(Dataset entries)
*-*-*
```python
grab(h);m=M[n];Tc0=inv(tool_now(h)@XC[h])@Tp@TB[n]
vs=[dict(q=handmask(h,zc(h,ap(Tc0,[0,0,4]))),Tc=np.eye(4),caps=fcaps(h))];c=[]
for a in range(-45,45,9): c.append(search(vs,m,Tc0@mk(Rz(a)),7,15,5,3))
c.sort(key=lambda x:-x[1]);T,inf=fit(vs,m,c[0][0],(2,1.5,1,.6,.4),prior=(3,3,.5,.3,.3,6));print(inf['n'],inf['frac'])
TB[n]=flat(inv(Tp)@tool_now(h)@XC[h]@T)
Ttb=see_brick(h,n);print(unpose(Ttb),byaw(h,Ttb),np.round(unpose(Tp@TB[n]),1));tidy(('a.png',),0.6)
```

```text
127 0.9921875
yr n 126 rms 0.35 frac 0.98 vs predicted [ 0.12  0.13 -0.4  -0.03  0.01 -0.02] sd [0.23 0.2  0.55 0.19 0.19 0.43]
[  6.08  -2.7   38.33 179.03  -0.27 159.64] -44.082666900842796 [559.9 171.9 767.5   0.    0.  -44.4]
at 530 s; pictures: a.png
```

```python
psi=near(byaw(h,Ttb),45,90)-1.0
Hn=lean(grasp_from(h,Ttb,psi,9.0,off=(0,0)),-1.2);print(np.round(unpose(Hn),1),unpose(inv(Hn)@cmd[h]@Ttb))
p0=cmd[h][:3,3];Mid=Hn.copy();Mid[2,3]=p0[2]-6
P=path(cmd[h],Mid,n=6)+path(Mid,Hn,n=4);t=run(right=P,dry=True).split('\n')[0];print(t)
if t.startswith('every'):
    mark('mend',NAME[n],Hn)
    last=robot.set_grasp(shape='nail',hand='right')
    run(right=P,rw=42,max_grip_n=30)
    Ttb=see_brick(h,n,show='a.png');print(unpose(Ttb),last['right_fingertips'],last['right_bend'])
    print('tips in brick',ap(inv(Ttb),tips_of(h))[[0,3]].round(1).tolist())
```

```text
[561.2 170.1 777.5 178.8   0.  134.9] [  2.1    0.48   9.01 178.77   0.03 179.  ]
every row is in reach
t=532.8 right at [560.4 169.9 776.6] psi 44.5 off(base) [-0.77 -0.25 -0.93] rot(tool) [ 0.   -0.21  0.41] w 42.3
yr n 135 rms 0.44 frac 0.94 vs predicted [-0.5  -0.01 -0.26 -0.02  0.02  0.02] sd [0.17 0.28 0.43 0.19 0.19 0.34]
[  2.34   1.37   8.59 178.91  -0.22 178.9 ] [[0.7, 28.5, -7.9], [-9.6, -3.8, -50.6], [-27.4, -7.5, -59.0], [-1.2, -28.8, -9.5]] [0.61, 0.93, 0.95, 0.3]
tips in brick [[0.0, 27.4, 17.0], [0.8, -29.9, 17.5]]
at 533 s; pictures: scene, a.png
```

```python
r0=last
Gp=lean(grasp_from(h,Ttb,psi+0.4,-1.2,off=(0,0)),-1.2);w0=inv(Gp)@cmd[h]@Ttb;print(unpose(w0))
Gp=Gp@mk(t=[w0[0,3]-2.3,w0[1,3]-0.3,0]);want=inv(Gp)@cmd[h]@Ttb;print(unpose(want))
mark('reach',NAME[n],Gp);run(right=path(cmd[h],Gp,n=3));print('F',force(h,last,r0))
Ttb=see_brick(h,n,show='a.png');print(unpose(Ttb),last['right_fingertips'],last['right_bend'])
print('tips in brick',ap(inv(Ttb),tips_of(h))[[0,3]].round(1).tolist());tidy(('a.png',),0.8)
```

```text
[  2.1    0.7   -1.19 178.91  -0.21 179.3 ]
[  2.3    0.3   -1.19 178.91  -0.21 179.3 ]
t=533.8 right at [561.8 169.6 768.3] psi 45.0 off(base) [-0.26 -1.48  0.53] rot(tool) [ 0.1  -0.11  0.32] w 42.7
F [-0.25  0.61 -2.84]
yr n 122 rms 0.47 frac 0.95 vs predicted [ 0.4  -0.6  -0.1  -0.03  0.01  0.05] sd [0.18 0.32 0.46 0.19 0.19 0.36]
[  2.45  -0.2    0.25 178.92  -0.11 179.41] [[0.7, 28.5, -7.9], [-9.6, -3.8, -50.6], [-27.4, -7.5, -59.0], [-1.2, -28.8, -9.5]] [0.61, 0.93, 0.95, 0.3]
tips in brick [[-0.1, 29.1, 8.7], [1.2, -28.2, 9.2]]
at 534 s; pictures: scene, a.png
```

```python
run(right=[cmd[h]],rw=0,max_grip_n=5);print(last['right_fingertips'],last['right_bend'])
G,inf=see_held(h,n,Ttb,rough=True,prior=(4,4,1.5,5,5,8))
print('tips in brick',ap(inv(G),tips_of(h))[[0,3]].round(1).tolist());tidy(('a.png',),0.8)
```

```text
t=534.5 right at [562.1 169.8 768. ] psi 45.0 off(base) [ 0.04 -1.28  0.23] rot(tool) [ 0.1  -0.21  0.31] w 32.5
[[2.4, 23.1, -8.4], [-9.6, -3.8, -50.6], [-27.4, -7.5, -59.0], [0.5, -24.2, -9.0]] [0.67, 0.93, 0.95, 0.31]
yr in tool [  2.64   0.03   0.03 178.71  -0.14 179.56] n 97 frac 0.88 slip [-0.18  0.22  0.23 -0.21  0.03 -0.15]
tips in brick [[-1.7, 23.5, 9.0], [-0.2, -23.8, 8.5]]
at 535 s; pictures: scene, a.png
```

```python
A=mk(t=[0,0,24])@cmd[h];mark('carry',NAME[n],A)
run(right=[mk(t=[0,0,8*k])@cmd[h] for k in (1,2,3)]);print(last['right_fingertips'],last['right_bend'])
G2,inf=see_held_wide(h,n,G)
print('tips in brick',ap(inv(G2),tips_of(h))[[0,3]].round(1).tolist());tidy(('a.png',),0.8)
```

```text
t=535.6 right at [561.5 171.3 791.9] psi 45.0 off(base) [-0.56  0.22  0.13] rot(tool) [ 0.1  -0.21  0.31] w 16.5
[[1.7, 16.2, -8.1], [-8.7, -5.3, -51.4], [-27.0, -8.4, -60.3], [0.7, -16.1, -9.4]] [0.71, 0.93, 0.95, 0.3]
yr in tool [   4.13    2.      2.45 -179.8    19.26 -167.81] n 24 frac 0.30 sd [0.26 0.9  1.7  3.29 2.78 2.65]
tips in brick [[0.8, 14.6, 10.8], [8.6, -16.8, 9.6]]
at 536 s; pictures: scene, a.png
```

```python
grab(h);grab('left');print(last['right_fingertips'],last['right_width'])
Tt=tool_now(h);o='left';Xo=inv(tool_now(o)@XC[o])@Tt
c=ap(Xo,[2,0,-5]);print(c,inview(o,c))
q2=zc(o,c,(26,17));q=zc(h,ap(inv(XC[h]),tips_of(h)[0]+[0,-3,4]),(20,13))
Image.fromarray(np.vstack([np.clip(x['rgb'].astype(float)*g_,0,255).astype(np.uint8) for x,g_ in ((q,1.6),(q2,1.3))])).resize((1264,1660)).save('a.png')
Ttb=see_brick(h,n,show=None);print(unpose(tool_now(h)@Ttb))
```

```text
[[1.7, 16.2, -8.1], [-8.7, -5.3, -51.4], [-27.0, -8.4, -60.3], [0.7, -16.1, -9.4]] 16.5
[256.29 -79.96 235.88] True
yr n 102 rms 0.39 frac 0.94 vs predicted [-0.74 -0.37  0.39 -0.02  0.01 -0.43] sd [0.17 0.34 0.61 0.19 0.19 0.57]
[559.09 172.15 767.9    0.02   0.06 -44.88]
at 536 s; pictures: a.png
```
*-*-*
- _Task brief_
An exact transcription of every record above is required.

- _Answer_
```python
grab(h);m=M[n];Tc0=inv(tool_now(h)@XC[h])@Tp@TB[n]
vs=[dict(q=handmask(h,zc(h,ap(Tc0,[0,0,4]))),Tc=np.eye(4),caps=fcaps(h))];c=[]
for a in range(-45,45,9): c.append(search(vs,m,Tc0@mk(Rz(a)),7,15,5,3))
c.sort(key=lambda x:-x[1]);T,inf=fit(vs,m,c[0][0],(2,1.5,1,.6,.4),prior=(3,3,.5,.3,.3,6));print(inf['n'],inf['frac'])
TB[n]=flat(inv(Tp)@tool_now(h)@XC[h]@T)
Ttb=see_brick(h,n);print(unpose(Ttb),byaw(h,Ttb),np.round(unpose(Tp@TB[n]),1));tidy(('a.png',),0.6)
```

```text
127 0.9921875
yr n 126 rms 0.35 frac 0.98 vs predicted [ 0.12  0.13 -0.4  -0.03  0.01 -0.02] sd [0.23 0.2  0.55 0.19 0.19 0.43]
[  6.08  -2.7   38.33 179.03  -0.27 159.64] -44.082666900842796 [559.9 171.9 767.5   0.    0.  -44.4]
at 530 s; pictures: a.png
```

```python
psi=near(byaw(h,Ttb),45,90)-1.0
Hn=lean(grasp_from(h,Ttb,psi,9.0,off=(0,0)),-1.2);print(np.round(unpose(Hn),1),unpose(inv(Hn)@cmd[h]@Ttb))
p0=cmd[h][:3,3];Mid=Hn.copy();Mid[2,3]=p0[2]-6
P=path(cmd[h],Mid,n=6)+path(Mid,Hn,n=4);t=run(right=P,dry=True).split('\n')[0];print(t)
if t.startswith('every'):
    mark('mend',NAME[n],Hn)
    last=robot.set_grasp(shape='nail',hand='right')
    run(right=P,rw=42,max_grip_n=30)
    Ttb=see_brick(h,n,show='a.png');print(unpose(Ttb),last['right_fingertips'],last['right_bend'])
    print('tips in brick',ap(inv(Ttb),tips_of(h))[[0,3]].round(1).tolist())
```

```text
[561.2 170.1 777.5 178.8   0.  134.9] [  2.1    0.48   9.01 178.77   0.03 179.  ]
every row is in reach
t=532.8 right at [560.4 169.9 776.6] psi 44.5 off(base) [-0.77 -0.25 -0.93] rot(tool) [ 0.   -0.21  0.41] w 42.3
yr n 135 rms 0.44 frac 0.94 vs predicted [-0.5  -0.01 -0.26 -0.02  0.02  0.02] sd [0.17 0.28 0.43 0.19 0.19 0.34]
[  2.34   1.37   8.59 178.91  -0.22 178.9 ] [[0.7, 28.5, -7.9], [-9.6, -3.8, -50.6], [-27.4, -7.5, -59.0], [-1.2, -28.8, -9.5]] [0.61, 0.93, 0.95, 0.3]
tips in brick [[0.0, 27.4, 17.0], [0.8, -29.9, 17.5]]
at 533 s; pictures: scene, a.png
```

```python
r0=last
Gp=lean(grasp_from(h,Ttb,psi+0.4,-1.2,off=(0,0)),-1.2);w0=inv(Gp)@cmd[h]@Ttb;print(unpose(w0))
Gp=Gp@mk(t=[w0[0,3]-2.3,w0[1,3]-0.3,0]);want=inv(Gp)@cmd[h]@Ttb;print(unpose(want))
mark('reach',NAME[n],Gp);run(right=path(cmd[h],Gp,n=3));print('F',force(h,last,r0))
Ttb=see_brick(h,n,show='a.png');print(unpose(Ttb),last['right_fingertips'],last['right_bend'])
print('tips in brick',ap(inv(Ttb),tips_of(h))[[0,3]].round(1).tolist());tidy(('a.png',),0.8)
```

```text
[  2.1    0.7   -1.19 178.91  -0.21 179.3 ]
[  2.3    0.3   -1.19 178.91  -0.21 179.3 ]
t=533.8 right at [561.8 169.6 768.3] psi 45.0 off(base) [-0.26 -1.48  0.53] rot(tool) [ 0.1  -0.11  0.32] w 42.7
F [-0.25  0.61 -2.84]
yr n 122 rms 0.47 frac 0.95 vs predicted [ 0.4  -0.6  -0.1  -0.03  0.01  0.05] sd [0.18 0.32 0.46 0.19 0.19 0.36]
[  2.45  -0.2    0.25 178.92  -0.11 179.41] [[0.7, 28.5, -7.9], [-9.6, -3.8, -50.6], [-27.4, -7.5, -59.0], [-1.2, -28.8, -9.5]] [0.61, 0.93, 0.95, 0.3]
tips in brick [[-0.1, 29.1, 8.7], [1.2, -28.2, 9.2]]
at 534 s; pictures: scene, a.png
```

```python
run(right=[cmd[h]],rw=0,max_grip_n=5);print(last['right_fingertips'],last['right_bend'])
G,inf=see_held(h,n,Ttb,rough=True,prior=(4,4,1.5,5,5,8))
print('tips in brick',ap(inv(G),tips_of(h))[[0,3]].round(1).tolist());tidy(('a.png',),0.8)
```

```text
t=534.5 right at [562.1 169.8 768. ] psi 45.0 off(base) [ 0.04 -1.28  0.23] rot(tool) [ 0.1  -0.21  0.31] w 32.5
[[2.4, 23.1, -8.4], [-9.6, -3.8, -50.6], [-27.4, -7.5, -59.0], [0.5, -24.2, -9.0]] [0.67, 0.93, 0.95, 0.31]
yr in tool [  2.64   0.03   0.03 178.71  -0.14 179.56] n 97 frac 0.88 slip [-0.18  0.22  0.23 -0.21  0.03 -0.15]
tips in brick [[-1.7, 23.5, 9.0], [-0.2, -23.8, 8.5]]
at 535 s; pictures: scene, a.png
```

```python
A=mk(t=[0,0,24])@cmd[h];mark('carry',NAME[n],A)
run(right=[mk(t=[0,0,8*k])@cmd[h] for k in (1,2,3)]);print(last['right_fingertips'],last['right_bend'])
G2,inf=see_held_wide(h,n,G)
print('tips in brick',ap(inv(G2),tips_of(h))[[0,3]].round(1).tolist());tidy(('a.png',),0.8)
```

```text
t=535.6 right at [561.5 171.3 791.9] psi 45.0 off(base) [-0.56  0.22  0.13] rot(tool) [ 0.1  -0.21  0.31] w 16.5
[[1.7, 16.2, -8.1], [-8.7, -5.3, -51.4], [-27.0, -8.4, -60.3], [0.7, -16.1, -9.4]] [0.71, 0.93, 0.95, 0.3]
yr in tool [   4.13    2.      2.45 -179.8    19.26 -167.81] n 24 frac 0.30 sd [0.26 0.9  1.7  3.29 2.78 2.65]
tips in brick [[0.8, 14.6, 10.8], [8.6, -16.8, 9.6]]
at 536 s; pictures: scene, a.png
```

```python
grab(h);grab('left');print(last['right_fingertips'],last['right_width'])
Tt=tool_now(h);o='left';Xo=inv(tool_now(o)@XC[o])@Tt
c=ap(Xo,[2,0,-5]);print(c,inview(o,c))
q2=zc(o,c,(26,17));q=zc(h,ap(inv(XC[h]),tips_of(h)[0]+[0,-3,4]),(20,13))
Image.fromarray(np.vstack([np.clip(x['rgb'].astype(float)*g_,0,255).astype(np.uint8) for x,g_ in ((q,1.6),(q2,1.3))])).resize((1264,1660)).save('a.png')
Ttb=see_brick(h,n,show=None);print(unpose(tool_now(h)@Ttb))
```

```text
[[1.7, 16.2, -8.1], [-8.7, -5.3, -51.4], [-27.0, -8.4, -60.3], [0.7, -16.1, -9.4]] 16.5
[256.29 -79.96 235.88] True
yr n 102 rms 0.39 frac 0.94 vs predicted [-0.74 -0.37  0.39 -0.02  0.01 -0.43] sd [0.17 0.34 0.61 0.19 0.19 0.57]
[559.09 172.15 767.9    0.02   0.06 -44.88]
at 536 s; pictures: a.png
```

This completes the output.